В номер пепельница вернулась опустошенной и вымытой.

– Слушай, Максимильяно, пойдем-ка глотнем. – Герыч с чувством выполненного долга поставил пепельницу на тумбочку. – Внизу, на первом этаже, я кафешку заприметил. Порадуем душу, а?

– Платон по щам врежет!

– А мы без излишнего фанатизма. По бокальчику пивка перед обедом… Оно бы, конечно, лучше, кабы забегаловка прямо на нашем этаже имелась. Но нету, я уже проверил. А Платоша к себе потопал. Вместе с местными организаторами. Уж они-то там, к бабке не ходи, тяпнут.

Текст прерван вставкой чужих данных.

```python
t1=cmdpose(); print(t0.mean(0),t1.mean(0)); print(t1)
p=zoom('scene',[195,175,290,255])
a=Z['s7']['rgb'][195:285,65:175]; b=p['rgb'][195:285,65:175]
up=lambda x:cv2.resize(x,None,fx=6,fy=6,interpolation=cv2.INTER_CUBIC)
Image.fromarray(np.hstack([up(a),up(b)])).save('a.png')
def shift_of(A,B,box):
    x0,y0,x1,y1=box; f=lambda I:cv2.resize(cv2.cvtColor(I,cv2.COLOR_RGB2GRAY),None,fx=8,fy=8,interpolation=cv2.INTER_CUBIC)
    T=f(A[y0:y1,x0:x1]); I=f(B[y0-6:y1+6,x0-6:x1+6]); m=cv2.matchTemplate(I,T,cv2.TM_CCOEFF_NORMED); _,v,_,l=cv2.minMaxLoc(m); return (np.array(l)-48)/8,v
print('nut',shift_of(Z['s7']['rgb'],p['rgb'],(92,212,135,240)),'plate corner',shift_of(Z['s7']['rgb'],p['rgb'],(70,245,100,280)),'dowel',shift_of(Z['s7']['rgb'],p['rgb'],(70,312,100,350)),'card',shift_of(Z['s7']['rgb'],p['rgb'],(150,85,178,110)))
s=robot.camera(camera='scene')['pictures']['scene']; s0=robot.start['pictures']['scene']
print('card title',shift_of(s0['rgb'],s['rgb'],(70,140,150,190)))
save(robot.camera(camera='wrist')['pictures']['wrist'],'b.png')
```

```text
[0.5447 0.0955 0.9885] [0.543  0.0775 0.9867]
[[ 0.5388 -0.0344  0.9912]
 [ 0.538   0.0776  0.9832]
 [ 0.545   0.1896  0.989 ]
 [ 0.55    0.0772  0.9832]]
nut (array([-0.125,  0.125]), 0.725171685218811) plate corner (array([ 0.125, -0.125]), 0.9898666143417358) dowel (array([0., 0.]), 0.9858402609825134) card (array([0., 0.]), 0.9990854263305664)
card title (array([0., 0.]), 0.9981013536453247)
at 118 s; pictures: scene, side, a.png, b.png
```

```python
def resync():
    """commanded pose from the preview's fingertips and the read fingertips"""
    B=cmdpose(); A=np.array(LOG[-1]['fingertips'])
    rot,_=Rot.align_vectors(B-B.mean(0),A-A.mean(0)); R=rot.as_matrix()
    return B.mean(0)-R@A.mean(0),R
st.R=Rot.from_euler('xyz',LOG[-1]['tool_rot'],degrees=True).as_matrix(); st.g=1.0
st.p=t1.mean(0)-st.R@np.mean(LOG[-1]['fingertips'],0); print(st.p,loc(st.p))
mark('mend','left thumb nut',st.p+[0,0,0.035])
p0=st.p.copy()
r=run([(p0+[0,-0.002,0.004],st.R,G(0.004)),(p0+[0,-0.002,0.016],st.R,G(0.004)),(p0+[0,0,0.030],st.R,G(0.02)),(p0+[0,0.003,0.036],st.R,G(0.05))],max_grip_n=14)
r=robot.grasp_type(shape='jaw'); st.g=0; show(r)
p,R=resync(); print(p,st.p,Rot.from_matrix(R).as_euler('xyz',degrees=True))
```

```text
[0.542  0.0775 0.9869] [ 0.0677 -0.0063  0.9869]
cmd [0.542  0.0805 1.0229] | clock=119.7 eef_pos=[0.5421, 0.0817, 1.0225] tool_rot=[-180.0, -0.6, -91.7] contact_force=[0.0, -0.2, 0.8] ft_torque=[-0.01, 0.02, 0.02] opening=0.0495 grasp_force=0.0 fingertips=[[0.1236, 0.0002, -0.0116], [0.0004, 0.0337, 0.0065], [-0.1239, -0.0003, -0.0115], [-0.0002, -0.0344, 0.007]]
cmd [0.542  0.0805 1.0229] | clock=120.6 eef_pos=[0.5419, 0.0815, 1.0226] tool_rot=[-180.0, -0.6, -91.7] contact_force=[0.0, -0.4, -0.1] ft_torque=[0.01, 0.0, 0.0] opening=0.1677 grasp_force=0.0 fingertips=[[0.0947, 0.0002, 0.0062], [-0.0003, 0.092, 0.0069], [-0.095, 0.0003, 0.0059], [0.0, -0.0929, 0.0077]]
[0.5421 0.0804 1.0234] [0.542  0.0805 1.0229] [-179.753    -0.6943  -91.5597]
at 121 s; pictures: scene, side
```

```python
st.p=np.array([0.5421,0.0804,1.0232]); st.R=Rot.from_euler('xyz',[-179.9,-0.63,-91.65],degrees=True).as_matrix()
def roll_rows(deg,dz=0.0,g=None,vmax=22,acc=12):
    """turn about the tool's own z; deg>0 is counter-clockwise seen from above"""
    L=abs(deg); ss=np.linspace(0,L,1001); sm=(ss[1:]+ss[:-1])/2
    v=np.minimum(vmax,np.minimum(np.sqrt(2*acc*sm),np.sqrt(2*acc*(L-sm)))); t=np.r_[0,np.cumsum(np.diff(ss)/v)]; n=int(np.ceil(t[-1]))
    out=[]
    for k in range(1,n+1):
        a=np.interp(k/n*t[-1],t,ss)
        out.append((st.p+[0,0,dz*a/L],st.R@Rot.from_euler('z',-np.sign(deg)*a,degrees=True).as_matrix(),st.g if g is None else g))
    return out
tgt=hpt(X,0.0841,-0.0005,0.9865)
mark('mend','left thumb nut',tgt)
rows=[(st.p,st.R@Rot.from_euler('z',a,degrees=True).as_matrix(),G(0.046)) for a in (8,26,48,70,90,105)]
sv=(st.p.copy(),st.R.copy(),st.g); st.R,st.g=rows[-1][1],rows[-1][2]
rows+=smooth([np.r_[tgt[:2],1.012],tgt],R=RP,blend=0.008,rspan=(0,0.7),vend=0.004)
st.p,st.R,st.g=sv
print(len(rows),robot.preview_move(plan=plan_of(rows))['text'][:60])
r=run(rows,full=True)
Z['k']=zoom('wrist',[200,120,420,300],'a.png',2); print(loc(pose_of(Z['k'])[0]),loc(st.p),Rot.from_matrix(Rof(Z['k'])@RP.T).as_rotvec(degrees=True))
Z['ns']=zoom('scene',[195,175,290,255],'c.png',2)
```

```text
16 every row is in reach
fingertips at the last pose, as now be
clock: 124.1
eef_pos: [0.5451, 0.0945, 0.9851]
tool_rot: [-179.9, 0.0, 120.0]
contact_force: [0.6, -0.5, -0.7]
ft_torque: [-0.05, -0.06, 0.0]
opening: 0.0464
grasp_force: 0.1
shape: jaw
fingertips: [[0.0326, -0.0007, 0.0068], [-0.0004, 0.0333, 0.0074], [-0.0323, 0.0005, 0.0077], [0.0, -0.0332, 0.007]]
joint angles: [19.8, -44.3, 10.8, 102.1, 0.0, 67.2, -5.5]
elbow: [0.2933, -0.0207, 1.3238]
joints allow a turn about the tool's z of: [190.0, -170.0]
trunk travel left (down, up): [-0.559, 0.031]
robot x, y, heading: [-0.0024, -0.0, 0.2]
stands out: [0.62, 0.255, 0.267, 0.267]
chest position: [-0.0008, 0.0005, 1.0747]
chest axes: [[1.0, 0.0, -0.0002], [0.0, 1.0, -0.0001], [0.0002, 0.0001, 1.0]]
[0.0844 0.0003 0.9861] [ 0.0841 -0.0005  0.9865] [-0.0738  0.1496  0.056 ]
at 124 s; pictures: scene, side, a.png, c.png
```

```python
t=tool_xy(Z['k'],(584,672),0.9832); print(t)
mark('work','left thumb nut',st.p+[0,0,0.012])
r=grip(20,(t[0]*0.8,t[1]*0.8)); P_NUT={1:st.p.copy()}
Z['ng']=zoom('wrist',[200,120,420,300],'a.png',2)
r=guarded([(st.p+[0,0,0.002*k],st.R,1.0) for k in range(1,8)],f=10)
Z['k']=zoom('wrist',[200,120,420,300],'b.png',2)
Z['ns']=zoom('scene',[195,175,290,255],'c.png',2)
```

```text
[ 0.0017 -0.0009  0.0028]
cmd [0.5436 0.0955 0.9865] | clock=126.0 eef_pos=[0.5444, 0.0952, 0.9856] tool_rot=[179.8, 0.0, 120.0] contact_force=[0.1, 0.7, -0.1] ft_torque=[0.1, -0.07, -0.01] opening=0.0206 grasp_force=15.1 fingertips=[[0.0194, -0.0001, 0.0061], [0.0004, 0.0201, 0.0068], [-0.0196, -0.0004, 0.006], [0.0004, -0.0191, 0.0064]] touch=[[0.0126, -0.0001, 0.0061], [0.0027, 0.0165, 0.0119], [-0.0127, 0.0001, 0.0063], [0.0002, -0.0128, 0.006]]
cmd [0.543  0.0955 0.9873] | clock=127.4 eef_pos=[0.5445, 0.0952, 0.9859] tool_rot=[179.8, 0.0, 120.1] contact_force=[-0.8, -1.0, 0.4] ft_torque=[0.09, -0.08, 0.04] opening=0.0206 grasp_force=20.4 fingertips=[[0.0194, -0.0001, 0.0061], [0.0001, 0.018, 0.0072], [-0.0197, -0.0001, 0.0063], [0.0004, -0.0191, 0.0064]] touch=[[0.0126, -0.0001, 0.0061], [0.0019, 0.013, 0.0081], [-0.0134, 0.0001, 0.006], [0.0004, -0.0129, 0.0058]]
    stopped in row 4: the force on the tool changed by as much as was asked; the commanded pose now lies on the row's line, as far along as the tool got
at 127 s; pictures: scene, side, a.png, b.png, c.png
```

В общем-то, если без фанатизма, можно и согласиться. Продюсер на это закрывал глаза – даже в концертный день. Сам ведь из бывших лабухов. Герыч же держал удар – мама не горюй! Про него рассказывали, что, даже набравшись по самые брови, он был способен молотить на своем басу без единой лажовой ноты. Даже и не подумаешь, что под мухой. И только когда снимал с плеча гитару, обнаруживалось, что он лыка не вяжет…

Впрочем, по его же словам, все это происходило во времена буйной юности, теперь он уже себе такого завода не позволял. Так что можно и вдарить по пивку…

Они покинули номер и рука об руку спустились на лифте в холл первого этажа.

Физиономия у Герыча сделалась почти благостной – и не подумаешь, что десять минут назад его колотил непонятный нервяк.

Протопали мимо ресепшена и ткнулись в двери с табличкой «Кафе».

Бар как бар – таких по стране сотни тысяч, если не миллионы. Единственное отличие от большинства подобных заведений – зеркальный потолок, визуально делающий помещение вдвое выше. Стойка – совершенно стандартная, за ней не менее стандартная барменша, средних лет жгучая брюнетка кавказского типа, довольно объемистых форм, как у многих общепитовских дамочек. На белой блузке визитка с именем. Диляра.